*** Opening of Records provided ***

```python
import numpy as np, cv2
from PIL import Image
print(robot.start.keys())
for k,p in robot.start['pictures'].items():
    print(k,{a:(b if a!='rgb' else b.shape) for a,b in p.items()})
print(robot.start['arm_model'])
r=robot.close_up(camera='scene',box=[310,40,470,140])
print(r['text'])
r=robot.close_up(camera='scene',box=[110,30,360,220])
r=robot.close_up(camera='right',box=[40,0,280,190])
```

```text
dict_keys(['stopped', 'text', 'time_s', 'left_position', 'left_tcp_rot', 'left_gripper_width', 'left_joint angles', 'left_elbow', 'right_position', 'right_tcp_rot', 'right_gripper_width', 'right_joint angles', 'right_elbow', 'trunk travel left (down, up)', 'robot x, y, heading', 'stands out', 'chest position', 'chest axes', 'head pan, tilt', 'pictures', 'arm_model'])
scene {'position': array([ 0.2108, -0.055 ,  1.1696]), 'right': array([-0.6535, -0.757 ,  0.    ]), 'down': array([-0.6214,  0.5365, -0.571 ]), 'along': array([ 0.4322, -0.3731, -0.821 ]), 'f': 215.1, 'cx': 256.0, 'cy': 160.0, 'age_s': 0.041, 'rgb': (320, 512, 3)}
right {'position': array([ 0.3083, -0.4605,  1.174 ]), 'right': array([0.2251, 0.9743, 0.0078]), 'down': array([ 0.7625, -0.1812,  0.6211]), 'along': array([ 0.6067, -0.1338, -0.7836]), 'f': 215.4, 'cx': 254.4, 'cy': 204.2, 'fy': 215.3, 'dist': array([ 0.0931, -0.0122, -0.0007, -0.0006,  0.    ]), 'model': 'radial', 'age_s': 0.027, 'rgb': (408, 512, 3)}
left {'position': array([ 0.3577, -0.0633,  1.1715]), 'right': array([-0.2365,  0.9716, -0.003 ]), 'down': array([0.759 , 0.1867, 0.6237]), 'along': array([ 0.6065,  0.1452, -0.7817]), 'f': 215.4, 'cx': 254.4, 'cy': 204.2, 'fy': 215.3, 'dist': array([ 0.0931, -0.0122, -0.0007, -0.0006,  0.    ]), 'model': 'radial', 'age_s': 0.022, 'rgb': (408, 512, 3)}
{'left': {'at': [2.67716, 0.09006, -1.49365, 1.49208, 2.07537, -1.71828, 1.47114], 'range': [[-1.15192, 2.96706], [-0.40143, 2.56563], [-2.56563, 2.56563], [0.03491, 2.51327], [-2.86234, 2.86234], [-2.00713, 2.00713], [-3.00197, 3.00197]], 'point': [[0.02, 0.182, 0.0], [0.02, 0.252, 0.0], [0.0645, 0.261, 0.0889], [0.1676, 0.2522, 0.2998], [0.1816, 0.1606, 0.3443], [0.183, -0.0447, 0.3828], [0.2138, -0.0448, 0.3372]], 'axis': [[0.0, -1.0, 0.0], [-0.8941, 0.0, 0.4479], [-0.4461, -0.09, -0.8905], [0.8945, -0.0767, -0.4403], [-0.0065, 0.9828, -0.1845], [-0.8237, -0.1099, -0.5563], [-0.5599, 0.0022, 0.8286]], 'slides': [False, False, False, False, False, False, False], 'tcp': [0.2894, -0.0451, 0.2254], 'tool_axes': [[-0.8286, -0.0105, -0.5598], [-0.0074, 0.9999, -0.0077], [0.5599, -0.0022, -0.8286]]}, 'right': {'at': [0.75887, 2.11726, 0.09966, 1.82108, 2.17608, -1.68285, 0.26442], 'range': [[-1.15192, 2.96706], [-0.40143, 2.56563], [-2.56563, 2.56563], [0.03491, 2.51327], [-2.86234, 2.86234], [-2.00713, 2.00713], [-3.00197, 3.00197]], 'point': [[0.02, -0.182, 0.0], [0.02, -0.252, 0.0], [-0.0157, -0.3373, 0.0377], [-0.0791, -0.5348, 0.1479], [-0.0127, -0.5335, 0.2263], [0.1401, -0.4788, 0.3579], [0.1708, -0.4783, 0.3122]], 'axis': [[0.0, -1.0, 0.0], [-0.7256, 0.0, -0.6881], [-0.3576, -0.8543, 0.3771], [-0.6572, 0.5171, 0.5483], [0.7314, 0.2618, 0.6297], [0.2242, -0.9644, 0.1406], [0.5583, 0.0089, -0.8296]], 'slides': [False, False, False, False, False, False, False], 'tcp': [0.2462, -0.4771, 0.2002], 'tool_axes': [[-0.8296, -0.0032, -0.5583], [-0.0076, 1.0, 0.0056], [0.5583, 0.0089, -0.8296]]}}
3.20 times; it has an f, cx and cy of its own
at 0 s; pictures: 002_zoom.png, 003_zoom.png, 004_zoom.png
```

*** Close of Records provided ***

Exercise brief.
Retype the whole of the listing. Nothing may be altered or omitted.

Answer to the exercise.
```python
import numpy as np, cv2
from PIL import Image
print(robot.start.keys())
for k,p in robot.start['pictures'].items():
    print(k,{a:(b if a!='rgb' else b.shape) for a,b in p.items()})
print(robot.start['arm_model'])
r=robot.close_up(camera='scene',box=[310,40,470,140])
print(r['text'])
r=robot.close_up(camera='scene',box=[110,30,360,220])
r=robot.close_up(camera='right',box=[40,0,280,190])
```

```text
dict_keys(['stopped', 'text', 'time_s', 'left_position', 'left_tcp_rot', 'left_gripper_width', 'left_joint angles', 'left_elbow', 'right_position', 'right_tcp_rot', 'right_gripper_width', 'right_joint angles', 'right_elbow', 'trunk travel left (down, up)', 'robot x, y, heading', 'stands out', 'chest position', 'chest axes', 'head pan, tilt', 'pictures', 'arm_model'])
scene {'position': array([ 0.2108, -0.055 ,  1.1696]), 'right': array([-0.6535, -0.757 ,  0.    ]), 'down': array([-0.6214,  0.5365, -0.571 ]), 'along': array([ 0.4322, -0.3731, -0.821 ]), 'f': 215.1, 'cx': 256.0, 'cy': 160.0, 'age_s': 0.041, 'rgb': (320, 512, 3)}
right {'position': array([ 0.3083, -0.4605,  1.174 ]), 'right': array([0.2251, 0.9743, 0.0078]), 'down': array([ 0.7625, -0.1812,  0.6211]), 'along': array([ 0.6067, -0.1338, -0.7836]), 'f': 215.4, 'cx': 254.4, 'cy': 204.2, 'fy': 215.3, 'dist': array([ 0.0931, -0.0122, -0.0007, -0.0006,  0.    ]), 'model': 'radial', 'age_s': 0.027, 'rgb': (408, 512, 3)}
left {'position': array([ 0.3577, -0.0633,  1.1715]), 'right': array([-0.2365,  0.9716, -0.003 ]), 'down': array([0.759 , 0.1867, 0.6237]), 'along': array([ 0.6065,  0.1452, -0.7817]), 'f': 215.4, 'cx': 254.4, 'cy': 204.2, 'fy': 215.3, 'dist': array([ 0.0931, -0.0122, -0.0007, -0.0006,  0.    ]), 'model': 'radial', 'age_s': 0.022, 'rgb': (408, 512, 3)}
{'left': {'at': [2.67716, 0.09006, -1.49365, 1.49208, 2.07537, -1.71828, 1.47114], 'range': [[-1.15192, 2.96706], [-0.40143, 2.56563], [-2.56563, 2.56563], [0.03491, 2.51327], [-2.86234, 2.86234], [-2.00713, 2.00713], [-3.00197, 3.00197]], 'point': [[0.02, 0.182, 0.0], [0.02, 0.252, 0.0], [0.0645, 0.261, 0.0889], [0.1676, 0.2522, 0.2998], [0.1816, 0.1606, 0.3443], [0.183, -0.0447, 0.3828], [0.2138, -0.0448, 0.3372]], 'axis': [[0.0, -1.0, 0.0], [-0.8941, 0.0, 0.4479], [-0.4461, -0.09, -0.8905], [0.8945, -0.0767, -0.4403], [-0.0065, 0.9828, -0.1845], [-0.8237, -0.1099, -0.5563], [-0.5599, 0.0022, 0.8286]], 'slides': [False, False, False, False, False, False, False], 'tcp': [0.2894, -0.0451, 0.2254], 'tool_axes': [[-0.8286, -0.0105, -0.5598], [-0.0074, 0.9999, -0.0077], [0.5599, -0.0022, -0.8286]]}, 'right': {'at': [0.75887, 2.11726, 0.09966, 1.82108, 2.17608, -1.68285, 0.26442], 'range': [[-1.15192, 2.96706], [-0.40143, 2.56563], [-2.56563, 2.56563], [0.03491, 2.51327], [-2.86234, 2.86234], [-2.00713, 2.00713], [-3.00197, 3.00197]], 'point': [[0.02, -0.182, 0.0], [0.02, -0.252, 0.0], [-0.0157, -0.3373, 0.0377], [-0.0791, -0.5348, 0.1479], [-0.0127, -0.5335, 0.2263], [0.1401, -0.4788, 0.3579], [0.1708, -0.4783, 0.3122]], 'axis': [[0.0, -1.0, 0.0], [-0.7256, 0.0, -0.6881], [-0.3576, -0.8543, 0.3771], [-0.6572, 0.5171, 0.5483], [0.7314, 0.2618, 0.6297], [0.2242, -0.9644, 0.1406], [0.5583, 0.0089, -0.8296]], 'slides': [False, False, False, False, False, False, False], 'tcp': [0.2462, -0.4771, 0.2002], 'tool_axes': [[-0.8296, -0.0032, -0.5583], [-0.0076, 1.0, 0.0056], [0.5583, 0.0089, -0.8296]]}}
3.20 times; it has an f, cx and cy of its own
at 0 s; pictures: 002_zoom.png, 003_zoom.png, 004_zoom.png
```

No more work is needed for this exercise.